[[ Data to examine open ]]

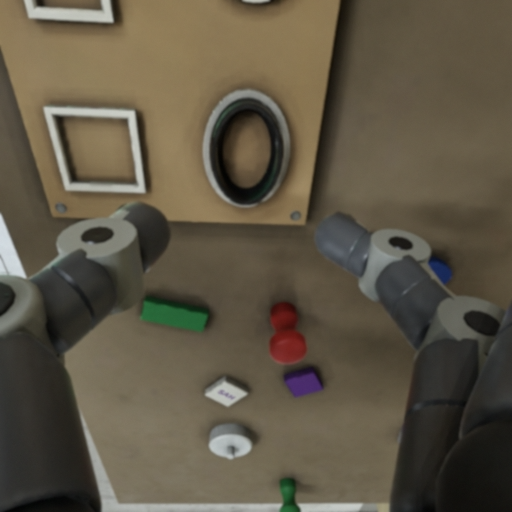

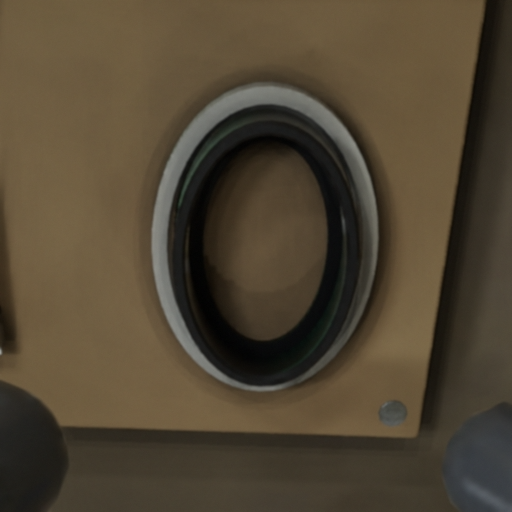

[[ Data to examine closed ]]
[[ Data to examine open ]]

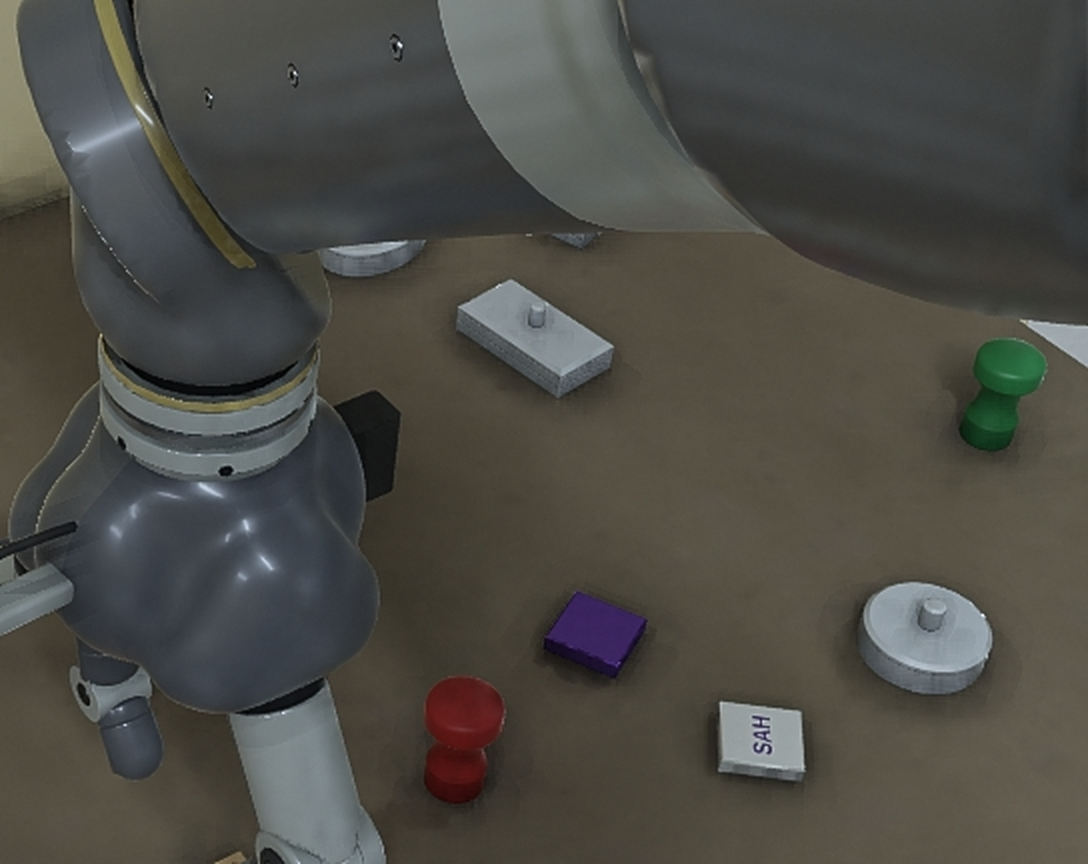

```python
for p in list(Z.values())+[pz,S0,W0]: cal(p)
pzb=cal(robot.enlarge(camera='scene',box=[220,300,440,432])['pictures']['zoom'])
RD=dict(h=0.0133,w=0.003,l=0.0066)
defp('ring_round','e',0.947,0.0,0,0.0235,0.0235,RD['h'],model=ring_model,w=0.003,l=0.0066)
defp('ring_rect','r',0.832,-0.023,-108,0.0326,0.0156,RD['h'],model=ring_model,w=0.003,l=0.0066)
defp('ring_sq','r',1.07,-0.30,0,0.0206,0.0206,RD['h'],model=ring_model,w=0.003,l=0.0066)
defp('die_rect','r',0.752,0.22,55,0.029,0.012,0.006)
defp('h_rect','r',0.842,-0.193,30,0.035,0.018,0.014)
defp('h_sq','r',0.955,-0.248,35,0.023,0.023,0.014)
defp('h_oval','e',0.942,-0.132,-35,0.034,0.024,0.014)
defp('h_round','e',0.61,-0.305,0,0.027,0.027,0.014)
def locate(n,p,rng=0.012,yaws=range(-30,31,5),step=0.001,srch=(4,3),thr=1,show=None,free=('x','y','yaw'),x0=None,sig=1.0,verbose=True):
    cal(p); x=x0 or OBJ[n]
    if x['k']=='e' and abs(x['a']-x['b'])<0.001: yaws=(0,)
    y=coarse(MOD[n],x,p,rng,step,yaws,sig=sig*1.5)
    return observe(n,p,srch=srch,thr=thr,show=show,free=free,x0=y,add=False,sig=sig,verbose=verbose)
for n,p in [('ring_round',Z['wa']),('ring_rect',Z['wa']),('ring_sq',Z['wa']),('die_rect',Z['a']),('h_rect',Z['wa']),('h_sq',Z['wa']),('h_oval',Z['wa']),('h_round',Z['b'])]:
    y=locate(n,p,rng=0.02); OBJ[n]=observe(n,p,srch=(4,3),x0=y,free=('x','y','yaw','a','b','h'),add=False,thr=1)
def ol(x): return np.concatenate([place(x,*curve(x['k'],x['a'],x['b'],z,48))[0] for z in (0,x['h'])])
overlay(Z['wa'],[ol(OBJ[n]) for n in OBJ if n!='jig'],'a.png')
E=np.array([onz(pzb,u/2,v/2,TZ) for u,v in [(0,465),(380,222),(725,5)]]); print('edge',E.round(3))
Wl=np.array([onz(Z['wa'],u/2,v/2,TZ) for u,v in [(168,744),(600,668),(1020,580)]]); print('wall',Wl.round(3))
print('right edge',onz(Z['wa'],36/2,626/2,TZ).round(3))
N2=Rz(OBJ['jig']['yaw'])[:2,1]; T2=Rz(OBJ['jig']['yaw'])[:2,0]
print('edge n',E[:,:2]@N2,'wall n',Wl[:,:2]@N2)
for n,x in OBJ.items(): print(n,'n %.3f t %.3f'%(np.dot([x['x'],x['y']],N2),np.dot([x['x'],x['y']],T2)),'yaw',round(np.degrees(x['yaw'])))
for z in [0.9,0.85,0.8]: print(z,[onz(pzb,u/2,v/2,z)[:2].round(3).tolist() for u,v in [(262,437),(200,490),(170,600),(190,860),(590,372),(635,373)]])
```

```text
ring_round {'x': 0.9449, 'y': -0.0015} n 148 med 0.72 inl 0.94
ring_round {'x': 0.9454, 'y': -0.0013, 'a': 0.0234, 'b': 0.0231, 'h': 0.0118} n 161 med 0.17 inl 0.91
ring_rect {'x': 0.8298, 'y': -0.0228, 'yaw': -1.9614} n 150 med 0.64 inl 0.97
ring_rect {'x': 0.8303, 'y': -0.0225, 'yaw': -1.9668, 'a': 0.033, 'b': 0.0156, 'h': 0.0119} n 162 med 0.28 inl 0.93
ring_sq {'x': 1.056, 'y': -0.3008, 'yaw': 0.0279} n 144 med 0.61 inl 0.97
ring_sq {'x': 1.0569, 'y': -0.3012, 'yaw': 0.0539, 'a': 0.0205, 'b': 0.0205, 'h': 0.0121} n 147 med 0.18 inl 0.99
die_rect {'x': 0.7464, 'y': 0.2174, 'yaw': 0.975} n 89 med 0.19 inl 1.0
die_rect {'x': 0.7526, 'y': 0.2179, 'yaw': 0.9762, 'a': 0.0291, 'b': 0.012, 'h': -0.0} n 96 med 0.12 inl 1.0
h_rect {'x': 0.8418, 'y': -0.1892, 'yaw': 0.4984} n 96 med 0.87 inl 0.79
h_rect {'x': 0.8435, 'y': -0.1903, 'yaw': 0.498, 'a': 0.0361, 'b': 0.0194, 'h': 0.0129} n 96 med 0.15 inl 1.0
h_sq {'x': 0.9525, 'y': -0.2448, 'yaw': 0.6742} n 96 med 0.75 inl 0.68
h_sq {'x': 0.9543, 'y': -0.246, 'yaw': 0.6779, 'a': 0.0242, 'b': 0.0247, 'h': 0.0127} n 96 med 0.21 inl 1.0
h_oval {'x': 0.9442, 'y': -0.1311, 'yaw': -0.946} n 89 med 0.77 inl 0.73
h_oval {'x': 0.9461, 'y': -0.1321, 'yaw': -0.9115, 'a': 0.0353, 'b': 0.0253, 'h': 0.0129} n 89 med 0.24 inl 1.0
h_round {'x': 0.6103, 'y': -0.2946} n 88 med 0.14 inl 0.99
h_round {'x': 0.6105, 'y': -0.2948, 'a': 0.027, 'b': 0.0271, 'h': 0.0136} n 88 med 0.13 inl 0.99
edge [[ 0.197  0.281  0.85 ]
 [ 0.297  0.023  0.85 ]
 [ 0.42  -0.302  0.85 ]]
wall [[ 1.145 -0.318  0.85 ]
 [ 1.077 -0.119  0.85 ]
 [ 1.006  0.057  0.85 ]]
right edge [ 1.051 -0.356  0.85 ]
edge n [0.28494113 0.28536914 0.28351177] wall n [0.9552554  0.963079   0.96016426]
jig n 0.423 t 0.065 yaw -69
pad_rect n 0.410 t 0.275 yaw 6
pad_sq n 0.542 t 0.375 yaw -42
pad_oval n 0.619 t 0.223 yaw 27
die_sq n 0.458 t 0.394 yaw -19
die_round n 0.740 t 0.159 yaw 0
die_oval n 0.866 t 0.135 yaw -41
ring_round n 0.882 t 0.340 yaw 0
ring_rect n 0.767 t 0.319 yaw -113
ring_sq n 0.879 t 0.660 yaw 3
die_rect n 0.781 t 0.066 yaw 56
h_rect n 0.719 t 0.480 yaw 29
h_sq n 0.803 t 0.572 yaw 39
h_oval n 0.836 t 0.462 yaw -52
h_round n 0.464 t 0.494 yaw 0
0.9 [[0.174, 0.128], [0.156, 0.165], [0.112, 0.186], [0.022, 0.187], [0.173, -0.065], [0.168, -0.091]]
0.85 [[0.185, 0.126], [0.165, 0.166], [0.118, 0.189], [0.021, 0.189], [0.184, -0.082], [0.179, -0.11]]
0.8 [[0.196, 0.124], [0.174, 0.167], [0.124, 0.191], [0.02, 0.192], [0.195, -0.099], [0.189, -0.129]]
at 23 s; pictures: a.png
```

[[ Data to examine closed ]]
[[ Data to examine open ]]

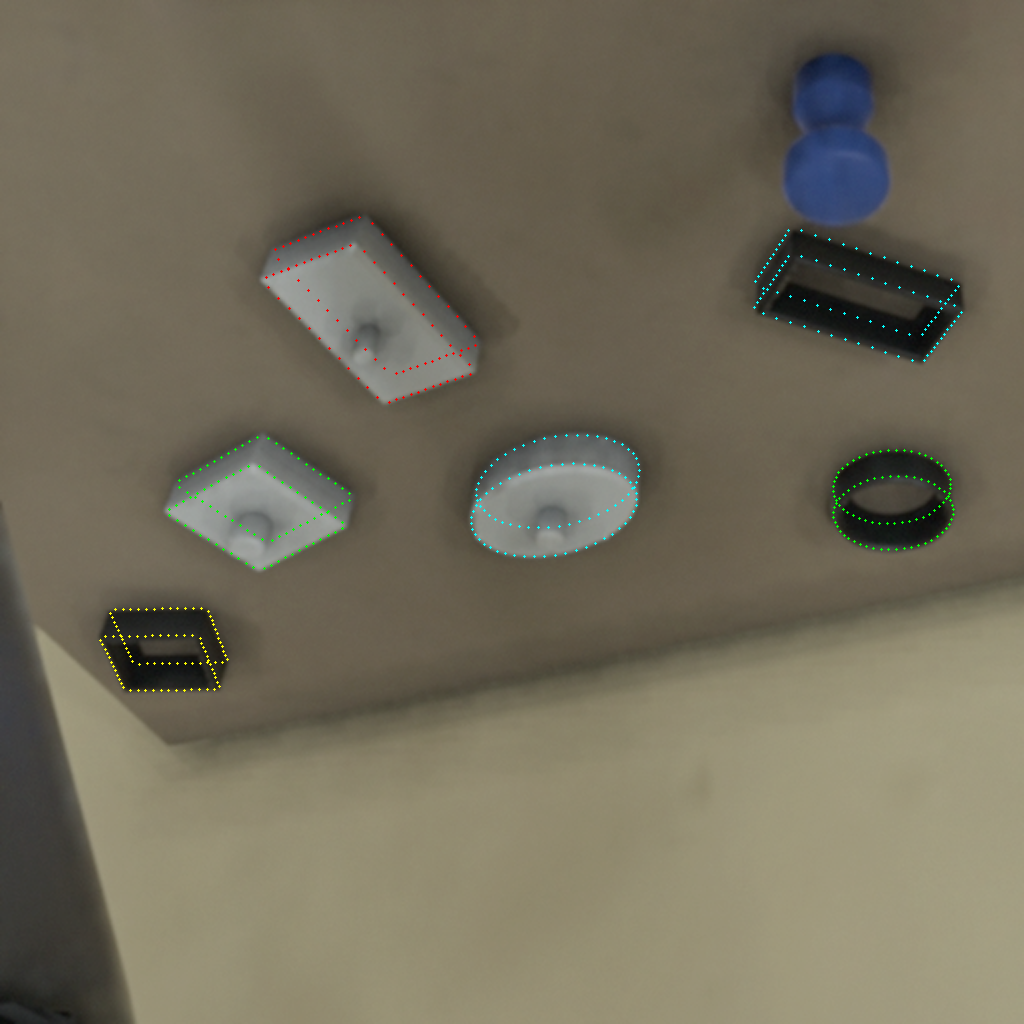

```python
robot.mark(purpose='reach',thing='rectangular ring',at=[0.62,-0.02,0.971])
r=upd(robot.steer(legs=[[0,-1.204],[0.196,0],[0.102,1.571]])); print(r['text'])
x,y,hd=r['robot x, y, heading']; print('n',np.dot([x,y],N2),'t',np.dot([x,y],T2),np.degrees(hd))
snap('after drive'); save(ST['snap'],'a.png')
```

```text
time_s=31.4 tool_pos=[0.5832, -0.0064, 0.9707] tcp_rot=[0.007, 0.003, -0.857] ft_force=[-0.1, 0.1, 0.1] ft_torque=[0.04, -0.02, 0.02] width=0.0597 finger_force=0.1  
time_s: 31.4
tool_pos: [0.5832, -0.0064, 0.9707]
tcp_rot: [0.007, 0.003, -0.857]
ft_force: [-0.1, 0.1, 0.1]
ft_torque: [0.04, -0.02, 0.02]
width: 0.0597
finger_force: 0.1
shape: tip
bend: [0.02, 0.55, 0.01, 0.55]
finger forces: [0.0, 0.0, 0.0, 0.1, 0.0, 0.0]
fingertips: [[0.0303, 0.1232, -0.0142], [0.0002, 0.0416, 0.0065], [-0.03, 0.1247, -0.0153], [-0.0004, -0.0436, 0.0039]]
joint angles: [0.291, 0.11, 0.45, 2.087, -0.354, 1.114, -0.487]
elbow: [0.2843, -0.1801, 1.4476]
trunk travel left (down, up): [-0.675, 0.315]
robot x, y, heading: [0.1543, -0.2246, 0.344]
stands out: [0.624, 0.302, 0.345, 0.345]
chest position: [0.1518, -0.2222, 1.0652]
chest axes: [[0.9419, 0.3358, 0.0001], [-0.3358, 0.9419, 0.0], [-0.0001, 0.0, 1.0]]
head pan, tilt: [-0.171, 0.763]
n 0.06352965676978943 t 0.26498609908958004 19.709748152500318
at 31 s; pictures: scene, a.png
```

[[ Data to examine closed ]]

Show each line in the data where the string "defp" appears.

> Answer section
defp('ring_round','e',0.947,0.0,0,0.0235,0.0235,RD['h'],model=ring_model,w=0.003,l=0.0066)
defp('ring_rect','r',0.832,-0.023,-108,0.0326,0.0156,RD['h'],model=ring_model,w=0.003,l=0.0066)
defp('ring_sq','r',1.07,-0.30,0,0.0206,0.0206,RD['h'],model=ring_model,w=0.003,l=0.0066)
defp('die_rect','r',0.752,0.22,55,0.029,0.012,0.006)
defp('h_rect','r',0.842,-0.193,30,0.035,0.018,0.014)
defp('h_sq','r',0.955,-0.248,35,0.023,0.023,0.014)
defp('h_oval','e',0.942,-0.132,-35,0.034,0.024,0.014)
defp('h_round','e',0.61,-0.305,0,0.027,0.027,0.014)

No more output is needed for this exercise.